Economic Pressures and Green Technical Innovations
While tightening regulations help clean up the recycling sector, approved operators still face significant economic pressures due to global commodity market dynamics.
The Profitability Challenge of Legitimate Recyclers
The long-term economic viability of the battery recycling industry remains tied to the market prices of the materials it recovers. Following a dramatic spike in the early 2020s, the global prices of battery-grade lithium carbonate, nickel, and cobalt fell sharply. This price correction significantly reduced the value of the metals extracted from spent batteries, squeezing the profit margins of legitimate recycling companies.
Legitimate, state-approved recyclers, burdened with high capital expenditures and strict environmental compliance costs, find themselves unable to operate profitably when metal prices are low. To survive in this environment, approved recyclers must achieve high economies of scale and maximize processing efficiency. This economic reality explains why the government’s crackdown on black workshops is so critical. By shutting down unlicensed operators, regulators can redirect the flow of retired batteries to whitelisted facilities, helping them raise their utilization rates and reach the processing volumes needed for profitability.
Green Innovations in Battery Recovery
To improve operating margins and reduce environmental impacts, Chinese research institutions are developing cleaner, more cost-effective recycling technologies. Traditional battery recycling relies on pyrometallurgical methods, which require energy-intensive furnaces operating above 1,000°C, or hydrometallurgical methods, which use strong inorganic acids and generate large volumes of hazardous wastewater. Both approaches carry high environmental and operating costs.
Researchers at the Chinese Academy of Sciences introduced an innovative lithium extraction method published in Nature Communications. This technique uses only carbon dioxide and water under mild, low-temperature conditions.
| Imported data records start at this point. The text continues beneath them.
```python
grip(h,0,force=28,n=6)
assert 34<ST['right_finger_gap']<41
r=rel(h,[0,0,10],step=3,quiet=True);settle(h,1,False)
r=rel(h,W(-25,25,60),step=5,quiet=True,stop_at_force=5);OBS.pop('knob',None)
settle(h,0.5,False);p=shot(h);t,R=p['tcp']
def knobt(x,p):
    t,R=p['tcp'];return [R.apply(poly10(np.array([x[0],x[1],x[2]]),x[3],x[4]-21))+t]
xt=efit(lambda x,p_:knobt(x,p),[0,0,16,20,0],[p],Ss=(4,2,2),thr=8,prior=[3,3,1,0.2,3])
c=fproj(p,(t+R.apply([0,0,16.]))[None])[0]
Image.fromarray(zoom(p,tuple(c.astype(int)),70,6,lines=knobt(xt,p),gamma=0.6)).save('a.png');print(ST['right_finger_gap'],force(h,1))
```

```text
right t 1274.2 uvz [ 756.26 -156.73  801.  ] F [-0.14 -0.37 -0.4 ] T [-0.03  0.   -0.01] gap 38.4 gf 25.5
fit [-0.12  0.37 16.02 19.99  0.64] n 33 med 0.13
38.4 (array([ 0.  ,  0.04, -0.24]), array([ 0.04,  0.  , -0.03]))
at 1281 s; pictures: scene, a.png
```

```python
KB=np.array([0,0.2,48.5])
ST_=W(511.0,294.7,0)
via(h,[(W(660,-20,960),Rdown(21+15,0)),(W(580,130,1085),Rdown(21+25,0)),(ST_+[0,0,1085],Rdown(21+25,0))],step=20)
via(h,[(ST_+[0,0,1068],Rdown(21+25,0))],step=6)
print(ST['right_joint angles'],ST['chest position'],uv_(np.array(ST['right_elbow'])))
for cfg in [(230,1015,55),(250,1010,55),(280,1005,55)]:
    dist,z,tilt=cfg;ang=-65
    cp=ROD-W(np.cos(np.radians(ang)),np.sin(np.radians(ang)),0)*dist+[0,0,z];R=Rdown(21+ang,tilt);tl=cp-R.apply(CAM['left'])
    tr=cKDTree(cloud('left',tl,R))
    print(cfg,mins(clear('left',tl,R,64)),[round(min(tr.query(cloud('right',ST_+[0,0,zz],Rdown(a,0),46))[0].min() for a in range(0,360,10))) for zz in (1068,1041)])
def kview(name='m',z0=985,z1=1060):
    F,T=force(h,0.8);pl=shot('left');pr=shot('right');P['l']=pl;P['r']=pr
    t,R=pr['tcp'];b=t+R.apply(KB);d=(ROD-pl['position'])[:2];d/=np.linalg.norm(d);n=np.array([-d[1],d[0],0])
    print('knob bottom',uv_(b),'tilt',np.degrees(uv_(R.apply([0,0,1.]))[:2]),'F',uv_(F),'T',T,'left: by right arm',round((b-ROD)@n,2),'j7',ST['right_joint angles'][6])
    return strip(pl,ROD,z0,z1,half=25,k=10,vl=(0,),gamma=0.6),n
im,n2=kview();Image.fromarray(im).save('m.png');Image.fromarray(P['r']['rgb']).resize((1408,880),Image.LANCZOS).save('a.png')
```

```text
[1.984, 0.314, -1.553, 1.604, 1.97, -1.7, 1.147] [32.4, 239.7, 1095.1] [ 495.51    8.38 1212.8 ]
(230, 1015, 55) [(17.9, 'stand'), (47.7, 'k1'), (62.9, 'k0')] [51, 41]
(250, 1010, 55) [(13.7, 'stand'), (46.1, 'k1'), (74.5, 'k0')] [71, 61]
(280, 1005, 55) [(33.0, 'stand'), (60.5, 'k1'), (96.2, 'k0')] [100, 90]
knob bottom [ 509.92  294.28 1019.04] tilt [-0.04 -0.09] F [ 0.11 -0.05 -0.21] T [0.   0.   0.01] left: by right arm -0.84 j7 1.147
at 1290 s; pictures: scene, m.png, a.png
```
By grinding the spent cathode materials to disrupt their crystalline structure, scientists allow lithium atoms to migrate to the particle surface. When the material is soaked in carbonated water, the dissolved carbon dioxide reacts selectively with the lithium, extracting it with over 95% efficiency.
This process bypasses the need for toxic chemical reagents and energy-heavy smelting. It also converts the remaining nickel, cobalt, and manganese into high-value industrial catalysts. Developing and scaling these green extraction methods will be crucial for helping legitimate recyclers lower their operating costs and remain competitive in a low-commodity-price environment.
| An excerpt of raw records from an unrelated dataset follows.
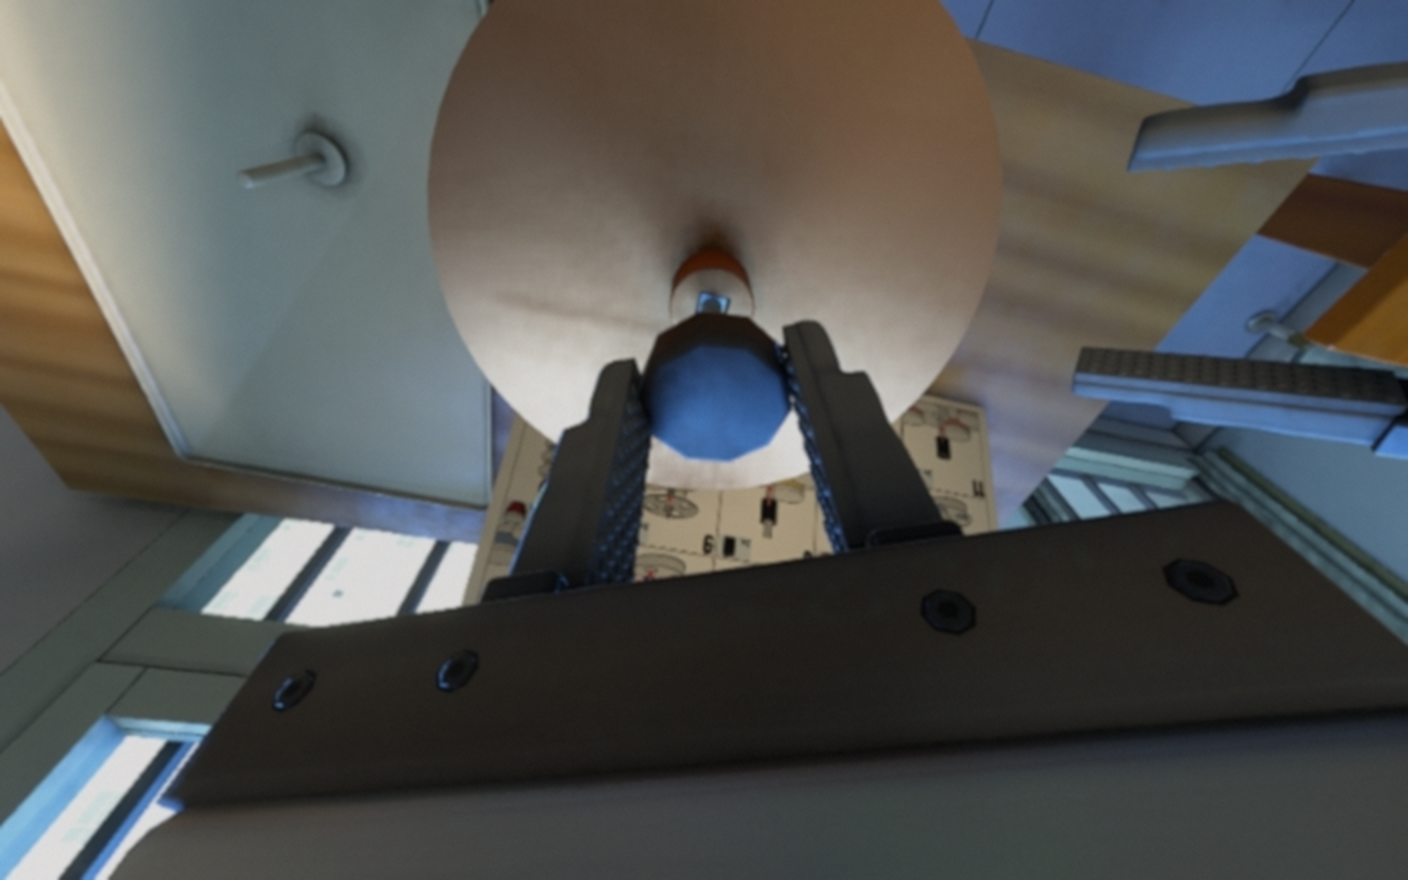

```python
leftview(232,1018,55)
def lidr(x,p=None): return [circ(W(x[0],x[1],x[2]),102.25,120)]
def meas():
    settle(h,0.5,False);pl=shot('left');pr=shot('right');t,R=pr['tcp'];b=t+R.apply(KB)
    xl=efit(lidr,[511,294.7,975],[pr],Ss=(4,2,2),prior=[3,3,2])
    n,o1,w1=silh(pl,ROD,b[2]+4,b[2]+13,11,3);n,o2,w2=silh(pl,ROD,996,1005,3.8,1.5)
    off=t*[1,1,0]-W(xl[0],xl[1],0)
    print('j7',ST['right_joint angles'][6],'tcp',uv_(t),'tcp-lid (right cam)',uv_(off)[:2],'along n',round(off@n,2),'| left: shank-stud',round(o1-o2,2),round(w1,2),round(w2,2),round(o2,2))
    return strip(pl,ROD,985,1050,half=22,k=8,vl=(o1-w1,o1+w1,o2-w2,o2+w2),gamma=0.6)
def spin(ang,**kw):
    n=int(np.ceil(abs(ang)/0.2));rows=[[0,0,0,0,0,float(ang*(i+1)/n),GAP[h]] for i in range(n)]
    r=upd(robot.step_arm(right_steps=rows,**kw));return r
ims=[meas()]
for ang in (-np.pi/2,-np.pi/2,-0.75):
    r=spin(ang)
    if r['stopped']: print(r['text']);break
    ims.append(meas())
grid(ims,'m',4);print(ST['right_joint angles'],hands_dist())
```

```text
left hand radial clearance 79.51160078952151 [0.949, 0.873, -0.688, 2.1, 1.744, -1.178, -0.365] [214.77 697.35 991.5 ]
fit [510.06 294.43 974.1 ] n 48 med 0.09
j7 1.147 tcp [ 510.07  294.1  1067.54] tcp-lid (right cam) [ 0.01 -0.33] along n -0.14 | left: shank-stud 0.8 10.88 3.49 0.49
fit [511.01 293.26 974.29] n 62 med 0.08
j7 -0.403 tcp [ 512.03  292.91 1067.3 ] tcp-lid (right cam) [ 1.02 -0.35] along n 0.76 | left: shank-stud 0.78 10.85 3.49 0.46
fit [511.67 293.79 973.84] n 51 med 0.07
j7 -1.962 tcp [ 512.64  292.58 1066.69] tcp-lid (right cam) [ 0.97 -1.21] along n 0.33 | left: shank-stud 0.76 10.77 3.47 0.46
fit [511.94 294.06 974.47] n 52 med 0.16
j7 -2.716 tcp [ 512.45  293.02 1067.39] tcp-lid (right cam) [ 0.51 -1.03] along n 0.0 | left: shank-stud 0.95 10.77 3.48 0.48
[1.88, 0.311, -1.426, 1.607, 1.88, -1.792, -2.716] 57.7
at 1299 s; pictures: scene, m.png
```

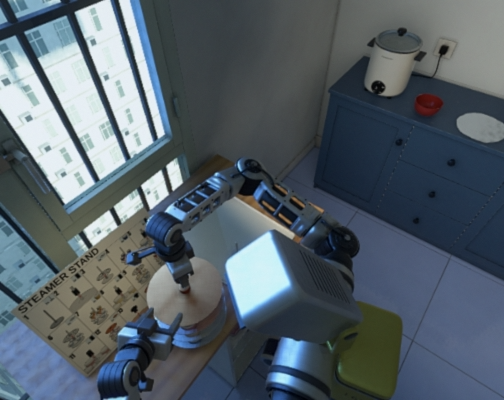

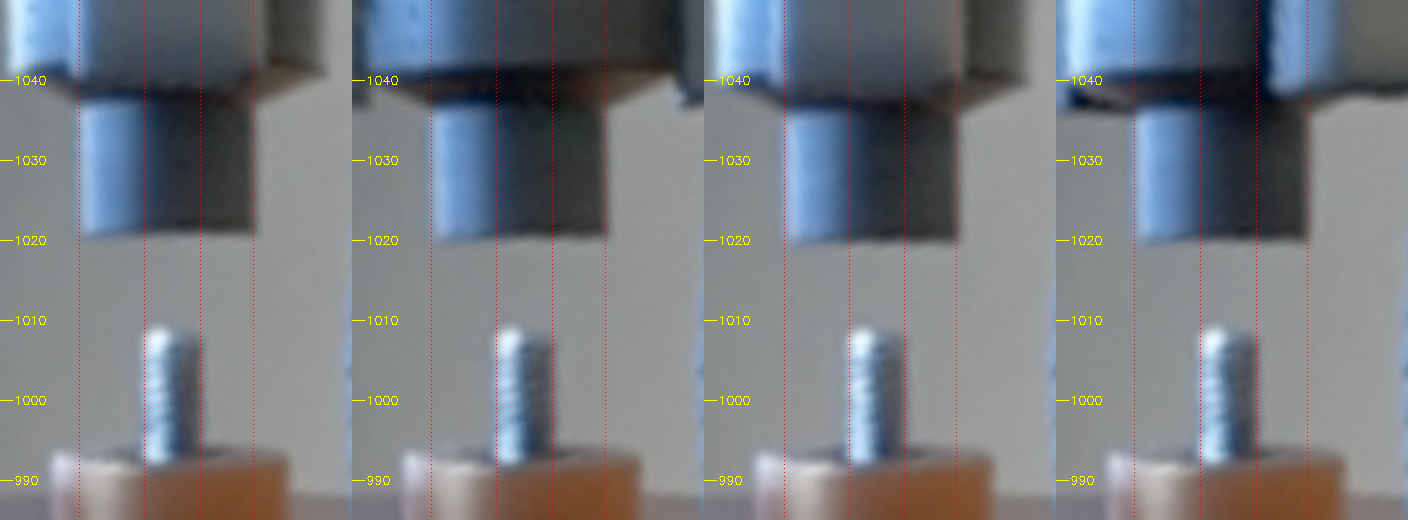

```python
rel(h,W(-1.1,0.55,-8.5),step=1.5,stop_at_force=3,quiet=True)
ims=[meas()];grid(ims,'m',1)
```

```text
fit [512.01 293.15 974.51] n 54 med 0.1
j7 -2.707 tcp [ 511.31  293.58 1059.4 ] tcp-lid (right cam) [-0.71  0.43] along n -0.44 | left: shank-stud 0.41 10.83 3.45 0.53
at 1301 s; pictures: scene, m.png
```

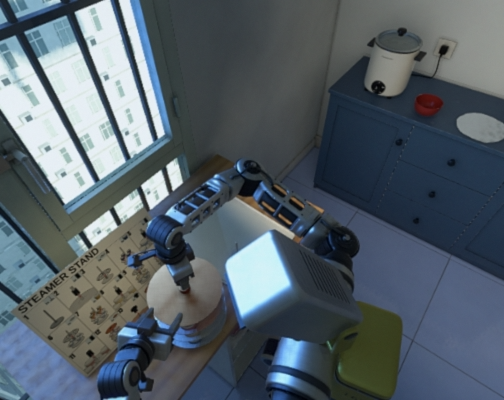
A Structured Path to Resource Independence
China’s coordinated campaign to clean up its battery recycling industry represents a strategic effort to secure its green transition. By introducing digital battery passports, establishing a strict whitelist, and launching targeted law enforcement crackdowns, the government is building a highly structured circular economy.
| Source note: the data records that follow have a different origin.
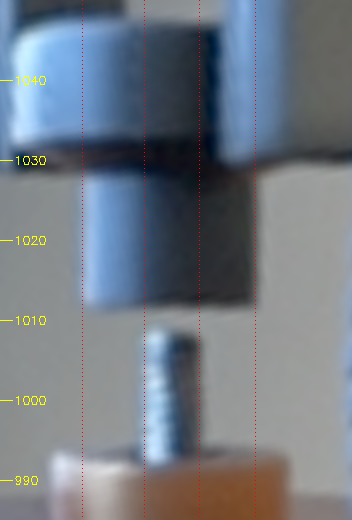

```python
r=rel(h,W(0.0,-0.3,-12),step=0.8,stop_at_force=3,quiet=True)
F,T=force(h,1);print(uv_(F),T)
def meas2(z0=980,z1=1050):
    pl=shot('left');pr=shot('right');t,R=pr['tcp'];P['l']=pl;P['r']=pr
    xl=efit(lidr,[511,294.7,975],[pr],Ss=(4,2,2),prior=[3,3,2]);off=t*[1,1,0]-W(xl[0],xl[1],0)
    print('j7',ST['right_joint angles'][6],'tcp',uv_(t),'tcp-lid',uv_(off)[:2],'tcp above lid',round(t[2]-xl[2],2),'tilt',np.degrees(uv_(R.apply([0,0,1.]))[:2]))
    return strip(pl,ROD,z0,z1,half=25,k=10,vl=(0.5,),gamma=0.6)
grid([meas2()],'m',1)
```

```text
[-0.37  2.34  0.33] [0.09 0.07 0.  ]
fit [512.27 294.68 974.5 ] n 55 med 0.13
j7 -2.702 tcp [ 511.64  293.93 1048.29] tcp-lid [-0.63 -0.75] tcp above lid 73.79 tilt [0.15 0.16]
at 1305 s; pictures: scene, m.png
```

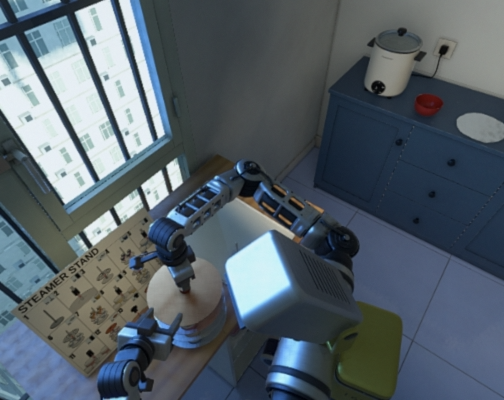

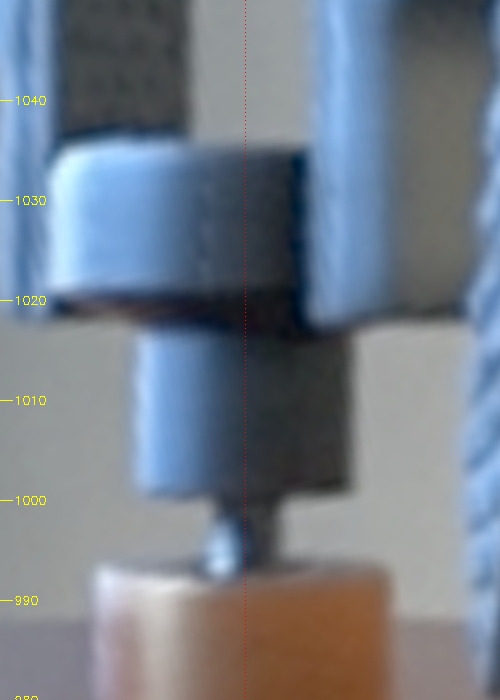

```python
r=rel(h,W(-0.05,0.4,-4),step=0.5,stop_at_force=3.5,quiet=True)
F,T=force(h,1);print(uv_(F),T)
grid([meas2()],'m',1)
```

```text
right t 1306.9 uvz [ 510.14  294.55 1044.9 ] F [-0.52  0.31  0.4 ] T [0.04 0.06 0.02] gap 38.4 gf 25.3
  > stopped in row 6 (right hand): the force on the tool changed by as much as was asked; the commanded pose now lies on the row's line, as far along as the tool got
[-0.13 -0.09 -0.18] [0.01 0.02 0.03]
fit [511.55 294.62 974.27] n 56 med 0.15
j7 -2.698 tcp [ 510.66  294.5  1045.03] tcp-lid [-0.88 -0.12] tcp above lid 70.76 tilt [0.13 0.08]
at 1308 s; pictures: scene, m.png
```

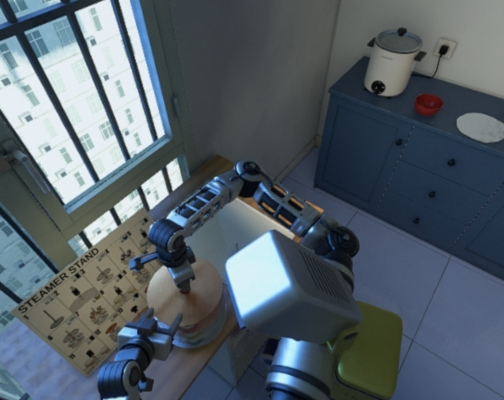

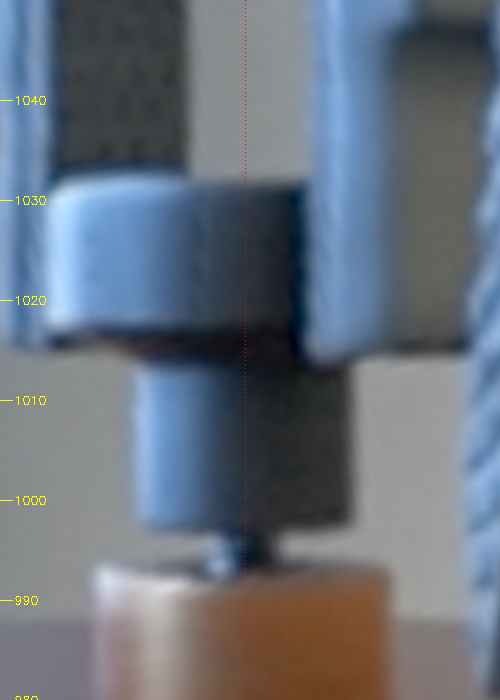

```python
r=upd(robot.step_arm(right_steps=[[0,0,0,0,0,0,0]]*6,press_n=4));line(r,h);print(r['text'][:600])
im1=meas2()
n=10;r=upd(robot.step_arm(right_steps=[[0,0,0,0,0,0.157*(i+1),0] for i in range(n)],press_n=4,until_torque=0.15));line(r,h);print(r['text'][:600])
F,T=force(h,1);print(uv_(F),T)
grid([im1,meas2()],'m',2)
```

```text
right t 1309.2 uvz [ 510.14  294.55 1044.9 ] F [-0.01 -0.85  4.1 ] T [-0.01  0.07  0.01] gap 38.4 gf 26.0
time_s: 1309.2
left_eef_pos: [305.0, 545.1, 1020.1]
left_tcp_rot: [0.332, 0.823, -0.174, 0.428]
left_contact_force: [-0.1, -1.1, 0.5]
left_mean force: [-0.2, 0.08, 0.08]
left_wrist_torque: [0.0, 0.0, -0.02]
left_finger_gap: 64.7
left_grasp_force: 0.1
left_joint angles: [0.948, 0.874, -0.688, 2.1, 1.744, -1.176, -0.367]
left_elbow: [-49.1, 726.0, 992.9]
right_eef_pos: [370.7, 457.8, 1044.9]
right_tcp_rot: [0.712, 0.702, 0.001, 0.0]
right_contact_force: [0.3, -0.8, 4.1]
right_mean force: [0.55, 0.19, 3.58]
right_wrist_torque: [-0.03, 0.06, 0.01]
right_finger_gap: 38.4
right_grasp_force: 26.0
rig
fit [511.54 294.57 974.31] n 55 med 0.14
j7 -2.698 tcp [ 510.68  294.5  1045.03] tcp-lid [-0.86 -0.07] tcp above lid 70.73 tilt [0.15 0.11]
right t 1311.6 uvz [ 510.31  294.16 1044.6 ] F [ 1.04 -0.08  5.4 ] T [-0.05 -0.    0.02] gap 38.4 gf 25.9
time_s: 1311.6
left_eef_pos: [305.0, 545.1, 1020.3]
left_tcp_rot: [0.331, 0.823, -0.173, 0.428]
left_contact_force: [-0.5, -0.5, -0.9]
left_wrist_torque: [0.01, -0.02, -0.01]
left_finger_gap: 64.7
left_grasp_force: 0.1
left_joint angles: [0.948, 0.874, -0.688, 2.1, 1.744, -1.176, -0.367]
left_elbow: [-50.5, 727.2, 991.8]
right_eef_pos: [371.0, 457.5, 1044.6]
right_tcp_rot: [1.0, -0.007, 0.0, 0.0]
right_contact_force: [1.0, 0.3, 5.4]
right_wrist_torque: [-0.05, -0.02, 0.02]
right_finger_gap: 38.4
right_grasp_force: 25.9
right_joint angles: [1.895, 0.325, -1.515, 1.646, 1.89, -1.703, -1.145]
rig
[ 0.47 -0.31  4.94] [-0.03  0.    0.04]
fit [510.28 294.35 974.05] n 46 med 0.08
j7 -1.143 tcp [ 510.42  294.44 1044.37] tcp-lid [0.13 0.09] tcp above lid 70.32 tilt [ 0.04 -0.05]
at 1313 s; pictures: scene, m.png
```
This transition is not without challenges. Approved recyclers must still navigate low commodity prices and high raw material costs. However, as the volume of retired electric vehicle batteries rises toward 1 million metric tons annually, the operational efficiencies gained from this regulatory cleanup will be vital. By successfully turning its spent batteries into a reliable domestic supply of critical minerals, China is building a resilient, closed-loop industrial model. This approach secures its supply chains and sets a highly organized precedent for circular industrial manufacturing.